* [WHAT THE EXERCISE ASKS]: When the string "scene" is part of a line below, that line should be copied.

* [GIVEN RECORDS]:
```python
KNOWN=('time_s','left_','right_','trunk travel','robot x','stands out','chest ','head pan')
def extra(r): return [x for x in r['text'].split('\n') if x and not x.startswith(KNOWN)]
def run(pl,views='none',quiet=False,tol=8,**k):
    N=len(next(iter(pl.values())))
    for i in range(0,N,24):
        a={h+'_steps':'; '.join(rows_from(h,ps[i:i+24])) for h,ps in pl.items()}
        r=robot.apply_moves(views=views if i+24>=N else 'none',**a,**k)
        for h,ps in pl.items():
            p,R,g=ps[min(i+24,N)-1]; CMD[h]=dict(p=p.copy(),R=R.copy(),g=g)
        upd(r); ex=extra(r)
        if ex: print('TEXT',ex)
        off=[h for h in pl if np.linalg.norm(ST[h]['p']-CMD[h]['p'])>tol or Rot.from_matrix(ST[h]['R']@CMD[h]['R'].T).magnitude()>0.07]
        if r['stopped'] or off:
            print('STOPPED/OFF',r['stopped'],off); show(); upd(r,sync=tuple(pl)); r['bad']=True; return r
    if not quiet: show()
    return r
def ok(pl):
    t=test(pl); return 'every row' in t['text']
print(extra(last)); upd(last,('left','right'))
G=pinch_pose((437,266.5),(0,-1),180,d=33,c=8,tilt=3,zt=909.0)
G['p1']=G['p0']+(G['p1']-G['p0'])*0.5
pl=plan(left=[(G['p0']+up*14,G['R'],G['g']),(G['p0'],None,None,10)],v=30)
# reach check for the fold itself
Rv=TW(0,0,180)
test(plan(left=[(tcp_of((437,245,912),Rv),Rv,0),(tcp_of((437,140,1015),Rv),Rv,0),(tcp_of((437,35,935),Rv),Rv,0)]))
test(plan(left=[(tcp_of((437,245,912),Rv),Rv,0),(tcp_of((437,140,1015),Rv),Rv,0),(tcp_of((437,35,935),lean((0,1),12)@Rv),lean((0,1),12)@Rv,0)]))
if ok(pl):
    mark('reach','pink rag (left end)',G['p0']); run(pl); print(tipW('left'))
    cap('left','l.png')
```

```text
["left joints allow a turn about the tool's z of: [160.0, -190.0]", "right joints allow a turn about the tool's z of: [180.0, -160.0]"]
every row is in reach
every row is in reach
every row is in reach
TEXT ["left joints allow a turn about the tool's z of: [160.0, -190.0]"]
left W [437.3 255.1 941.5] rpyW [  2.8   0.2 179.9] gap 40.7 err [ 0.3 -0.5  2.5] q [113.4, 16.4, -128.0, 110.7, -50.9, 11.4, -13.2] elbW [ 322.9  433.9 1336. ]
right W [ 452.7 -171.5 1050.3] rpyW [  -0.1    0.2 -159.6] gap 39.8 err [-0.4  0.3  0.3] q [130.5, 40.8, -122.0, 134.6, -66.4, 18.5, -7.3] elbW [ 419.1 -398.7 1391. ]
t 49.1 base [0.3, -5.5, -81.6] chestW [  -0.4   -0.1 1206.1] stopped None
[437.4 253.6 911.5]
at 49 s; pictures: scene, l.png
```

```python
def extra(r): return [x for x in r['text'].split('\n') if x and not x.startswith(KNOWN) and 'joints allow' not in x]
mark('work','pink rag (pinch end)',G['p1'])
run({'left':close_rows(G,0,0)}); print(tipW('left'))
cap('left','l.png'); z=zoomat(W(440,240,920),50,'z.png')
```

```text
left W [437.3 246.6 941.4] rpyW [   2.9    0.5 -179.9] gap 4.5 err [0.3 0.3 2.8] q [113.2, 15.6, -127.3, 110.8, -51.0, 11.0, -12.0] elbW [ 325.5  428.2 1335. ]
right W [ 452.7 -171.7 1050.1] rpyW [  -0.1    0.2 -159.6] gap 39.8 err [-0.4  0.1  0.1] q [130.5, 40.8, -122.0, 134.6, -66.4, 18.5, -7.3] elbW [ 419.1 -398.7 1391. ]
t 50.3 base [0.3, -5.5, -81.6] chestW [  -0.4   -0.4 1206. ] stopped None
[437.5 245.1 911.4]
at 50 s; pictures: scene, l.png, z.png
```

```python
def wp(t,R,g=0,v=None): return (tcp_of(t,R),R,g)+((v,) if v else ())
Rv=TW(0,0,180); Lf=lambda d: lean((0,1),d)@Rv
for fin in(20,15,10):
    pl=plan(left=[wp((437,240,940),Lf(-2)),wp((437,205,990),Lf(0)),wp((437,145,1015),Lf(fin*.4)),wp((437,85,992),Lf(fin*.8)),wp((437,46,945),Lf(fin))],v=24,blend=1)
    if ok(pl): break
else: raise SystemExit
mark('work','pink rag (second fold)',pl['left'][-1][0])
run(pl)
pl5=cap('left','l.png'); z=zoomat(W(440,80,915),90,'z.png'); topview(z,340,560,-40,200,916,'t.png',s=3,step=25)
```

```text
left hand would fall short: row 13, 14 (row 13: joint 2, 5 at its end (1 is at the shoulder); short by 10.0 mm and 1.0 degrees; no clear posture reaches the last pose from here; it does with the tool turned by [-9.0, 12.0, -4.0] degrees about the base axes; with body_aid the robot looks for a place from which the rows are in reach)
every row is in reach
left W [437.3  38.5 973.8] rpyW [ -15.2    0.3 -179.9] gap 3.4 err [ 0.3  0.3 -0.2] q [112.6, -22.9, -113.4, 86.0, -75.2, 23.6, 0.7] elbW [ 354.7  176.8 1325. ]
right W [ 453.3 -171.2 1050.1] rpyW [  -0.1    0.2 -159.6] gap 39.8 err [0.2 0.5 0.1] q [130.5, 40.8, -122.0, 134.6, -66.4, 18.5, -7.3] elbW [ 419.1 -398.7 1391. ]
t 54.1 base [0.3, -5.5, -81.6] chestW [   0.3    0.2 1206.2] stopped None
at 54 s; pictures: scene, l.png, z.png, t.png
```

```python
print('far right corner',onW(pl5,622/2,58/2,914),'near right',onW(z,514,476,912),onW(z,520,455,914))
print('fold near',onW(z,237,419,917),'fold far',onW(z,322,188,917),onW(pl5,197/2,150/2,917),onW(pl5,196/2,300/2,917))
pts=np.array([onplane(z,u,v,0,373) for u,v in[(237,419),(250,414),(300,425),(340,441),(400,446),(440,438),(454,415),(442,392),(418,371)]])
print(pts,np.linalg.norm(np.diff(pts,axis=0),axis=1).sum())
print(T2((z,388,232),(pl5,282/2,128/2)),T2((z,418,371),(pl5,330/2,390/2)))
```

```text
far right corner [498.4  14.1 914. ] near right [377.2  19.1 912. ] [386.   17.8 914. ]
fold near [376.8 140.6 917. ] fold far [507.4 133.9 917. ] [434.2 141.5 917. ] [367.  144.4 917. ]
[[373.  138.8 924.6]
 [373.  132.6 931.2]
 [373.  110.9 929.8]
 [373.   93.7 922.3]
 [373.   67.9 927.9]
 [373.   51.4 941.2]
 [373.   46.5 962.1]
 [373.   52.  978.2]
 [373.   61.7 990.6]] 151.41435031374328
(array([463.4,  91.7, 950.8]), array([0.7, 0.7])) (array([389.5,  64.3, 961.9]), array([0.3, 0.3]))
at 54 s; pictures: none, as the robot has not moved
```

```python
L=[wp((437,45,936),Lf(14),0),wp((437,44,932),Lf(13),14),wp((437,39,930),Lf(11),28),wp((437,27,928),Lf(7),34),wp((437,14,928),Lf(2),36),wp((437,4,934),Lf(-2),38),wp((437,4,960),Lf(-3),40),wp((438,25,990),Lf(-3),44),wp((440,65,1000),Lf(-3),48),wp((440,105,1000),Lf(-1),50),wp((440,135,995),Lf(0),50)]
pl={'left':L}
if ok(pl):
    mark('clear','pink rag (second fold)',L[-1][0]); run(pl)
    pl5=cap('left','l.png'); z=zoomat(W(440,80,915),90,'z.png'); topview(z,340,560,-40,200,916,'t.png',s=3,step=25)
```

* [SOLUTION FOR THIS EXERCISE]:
at 49 s; pictures: scene, l.png
at 50 s; pictures: scene, l.png, z.png
at 54 s; pictures: scene, l.png, z.png, t.png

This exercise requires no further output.